Generally speaking, unless you have permission from the copyright holder (or the copyright has expired), you may not make a copy of something. Again, generally speaking, if you do not make a copy of something, then you can not infringe copyright (although, you might be liable for conspiracy or other similar things so your action may still be illegal).

The provision for private copying complicates things a little bit, but not that much. Usually private copying allows you to make a limited number of copies of things that you own, as long as it is for private use. It does not allow you to make a copy of something that you don't own. So you can't borrow it from the friend or a library and make a copy without infringing copyright.

(Quick side note since there is some discussion about Canadian copyright law: Historically there has been a levy for recorded musical performances which allows Canadians to make copies for private use. In the past you did not have to own the copy in order to make your own copy! This is a completely different issue than what I'm talking about. It only applies to recordings of musical performances, so it doesn't apply to games. I moved away from Canada a long time ago, so I've lost track of what's going on with the levy. Most misunderstood copyright law ever, I think...)

It doesn't matter if you own a copy of X. You can not make a copy of your friend's copy of X. They can not make a copy of X and give it to you. Both of those actions are infringement on copyright. Downloading off the internet doesn't change anything at all. The only grey area is which action is considered "copying" from the perspective of copyright infringement: uploading, downloading or both. My understanding is that in most countries both actions are considered "copying".

The end result is that whether or not you own a copy of a ROM, it is still infringement to download a copy from somewhere else. It may not be infringement on your part to buy or be given a physical copy. If that copy was made in an infringing way, the person who made the copy would be liable, not you. However, like I said, consipiracy, etc can still apply to you if you are knowingly entering into these kinds of arrangements.

What people usually get confused about is that if someone comes to your house and says, "You have infringed copyright" and points to your copy of the ROM, the copy itself isn't really evidence that you infringed the copyright. They would have to show that you made a copy of a different ROM (which may or may not be difficult).

Long story short --

ThatGeoGuy: technically correct since they didn't say "it's legal to download the copy from the internet". But basically misleading as hell because how did you get the copy without infringing copyright?

Nintendo: In most countries they are correct and not misleading at all. You may not download a copy from the internet unless they give permission. Also you may not play ROMs that are under copyright unless you have a license because some people have successfully argued that loading a game (or any data) into a computer is "making a copy". This latter argument may not stand up in some countries, but I wouldn't really want to be the landmark case that tests the law where you live...

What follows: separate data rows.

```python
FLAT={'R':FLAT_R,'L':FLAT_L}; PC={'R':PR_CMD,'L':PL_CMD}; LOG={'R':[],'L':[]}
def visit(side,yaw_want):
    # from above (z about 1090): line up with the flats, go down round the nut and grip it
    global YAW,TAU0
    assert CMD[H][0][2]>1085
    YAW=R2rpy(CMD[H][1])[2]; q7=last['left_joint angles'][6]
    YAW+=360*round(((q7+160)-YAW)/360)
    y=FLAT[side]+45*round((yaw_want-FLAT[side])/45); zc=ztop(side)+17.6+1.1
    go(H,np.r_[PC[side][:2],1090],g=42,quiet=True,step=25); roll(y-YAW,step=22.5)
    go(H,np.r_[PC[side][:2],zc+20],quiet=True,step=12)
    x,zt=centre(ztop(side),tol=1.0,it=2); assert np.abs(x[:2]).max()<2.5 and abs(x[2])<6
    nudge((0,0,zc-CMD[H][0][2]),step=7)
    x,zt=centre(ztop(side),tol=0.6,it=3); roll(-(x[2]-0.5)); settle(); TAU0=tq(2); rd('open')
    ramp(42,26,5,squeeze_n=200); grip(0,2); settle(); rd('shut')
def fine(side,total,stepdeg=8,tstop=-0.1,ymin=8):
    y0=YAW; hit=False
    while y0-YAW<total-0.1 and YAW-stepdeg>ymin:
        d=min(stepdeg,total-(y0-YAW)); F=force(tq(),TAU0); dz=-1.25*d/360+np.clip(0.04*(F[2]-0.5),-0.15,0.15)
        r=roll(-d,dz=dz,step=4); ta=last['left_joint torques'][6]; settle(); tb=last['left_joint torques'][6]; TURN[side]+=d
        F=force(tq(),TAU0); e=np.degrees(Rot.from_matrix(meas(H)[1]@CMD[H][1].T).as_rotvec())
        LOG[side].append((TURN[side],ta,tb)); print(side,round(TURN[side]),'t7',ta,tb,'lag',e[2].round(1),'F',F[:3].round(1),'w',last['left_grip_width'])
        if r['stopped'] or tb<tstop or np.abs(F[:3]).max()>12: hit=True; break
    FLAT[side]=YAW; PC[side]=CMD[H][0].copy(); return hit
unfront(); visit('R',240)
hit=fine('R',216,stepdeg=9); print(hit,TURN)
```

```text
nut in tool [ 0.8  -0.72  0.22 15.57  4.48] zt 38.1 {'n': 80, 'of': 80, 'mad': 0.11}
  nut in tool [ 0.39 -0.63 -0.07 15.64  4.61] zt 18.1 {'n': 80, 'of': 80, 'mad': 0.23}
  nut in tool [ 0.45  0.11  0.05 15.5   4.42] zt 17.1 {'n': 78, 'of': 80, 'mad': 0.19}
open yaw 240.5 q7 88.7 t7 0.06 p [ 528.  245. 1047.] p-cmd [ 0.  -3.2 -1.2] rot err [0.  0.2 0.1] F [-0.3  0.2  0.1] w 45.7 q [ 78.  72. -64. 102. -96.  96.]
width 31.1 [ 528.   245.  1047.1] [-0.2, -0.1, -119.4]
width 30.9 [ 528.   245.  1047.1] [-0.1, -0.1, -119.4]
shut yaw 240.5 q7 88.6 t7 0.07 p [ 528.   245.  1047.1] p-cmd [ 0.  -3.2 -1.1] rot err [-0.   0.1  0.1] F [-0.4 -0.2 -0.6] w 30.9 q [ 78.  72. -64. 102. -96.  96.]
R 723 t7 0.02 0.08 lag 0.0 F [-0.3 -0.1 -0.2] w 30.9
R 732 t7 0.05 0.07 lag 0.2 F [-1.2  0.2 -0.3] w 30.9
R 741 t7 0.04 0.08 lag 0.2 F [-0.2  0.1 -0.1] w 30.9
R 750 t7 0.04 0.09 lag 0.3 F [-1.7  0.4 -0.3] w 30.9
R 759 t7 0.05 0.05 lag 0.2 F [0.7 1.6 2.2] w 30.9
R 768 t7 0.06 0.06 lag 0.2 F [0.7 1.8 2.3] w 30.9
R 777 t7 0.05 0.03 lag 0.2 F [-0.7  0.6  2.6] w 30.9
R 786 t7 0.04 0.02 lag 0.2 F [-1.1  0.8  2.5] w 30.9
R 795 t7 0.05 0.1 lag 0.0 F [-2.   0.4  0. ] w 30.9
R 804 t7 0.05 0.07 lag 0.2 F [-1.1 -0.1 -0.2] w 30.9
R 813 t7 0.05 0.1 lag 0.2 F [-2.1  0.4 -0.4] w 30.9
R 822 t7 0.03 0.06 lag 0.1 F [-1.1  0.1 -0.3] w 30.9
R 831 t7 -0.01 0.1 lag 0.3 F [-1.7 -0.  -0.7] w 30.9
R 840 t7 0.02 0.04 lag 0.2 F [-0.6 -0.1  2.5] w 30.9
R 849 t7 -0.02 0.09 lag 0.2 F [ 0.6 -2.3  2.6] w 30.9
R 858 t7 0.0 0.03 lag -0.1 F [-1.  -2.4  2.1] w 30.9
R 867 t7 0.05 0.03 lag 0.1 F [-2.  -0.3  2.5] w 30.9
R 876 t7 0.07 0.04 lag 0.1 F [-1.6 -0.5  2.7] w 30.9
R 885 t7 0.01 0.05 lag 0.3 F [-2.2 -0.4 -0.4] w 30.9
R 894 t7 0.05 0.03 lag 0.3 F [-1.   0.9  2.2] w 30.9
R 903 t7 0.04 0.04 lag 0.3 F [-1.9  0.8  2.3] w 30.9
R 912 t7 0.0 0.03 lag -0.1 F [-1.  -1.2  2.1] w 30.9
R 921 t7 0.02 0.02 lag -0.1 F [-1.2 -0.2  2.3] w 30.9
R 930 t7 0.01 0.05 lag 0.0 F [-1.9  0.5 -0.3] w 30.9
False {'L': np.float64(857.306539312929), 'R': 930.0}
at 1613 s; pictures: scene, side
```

Hope that makes things more clear.


Wow, you’re really going wild with the burden of proof.

Maybe we should add “Appeal to Nintendo” to https://en.m.wikipedia.org/wiki/List_of_fallacies?


Am I going crazy? I provided an honest source for my point. It was pointed out the source I used is likely biased. I therefore provided a second independent source that agreed with the original source. No one has yet provided any source that disagrees with anything I stated or anything stated by either of the sources I linked. And yet is a fallacy for me to ask that someone should have a source if they are going to argue against the two sources I provided?


Your source was someone asserting, without justification, that it is illegal. That's not a legal argument. Even without considering that the source is very, very biased, it's not helpful.


They're right, it isn't legal. The only legal way to acquire a usable ROM in the US is to rip it yourself from a disc/cartridge that you own.

That doesn't mean that it's wrong to download ROMs. I've done it. It's just not legal. People are confusing a factual accounting of the law with personal moral condemnation.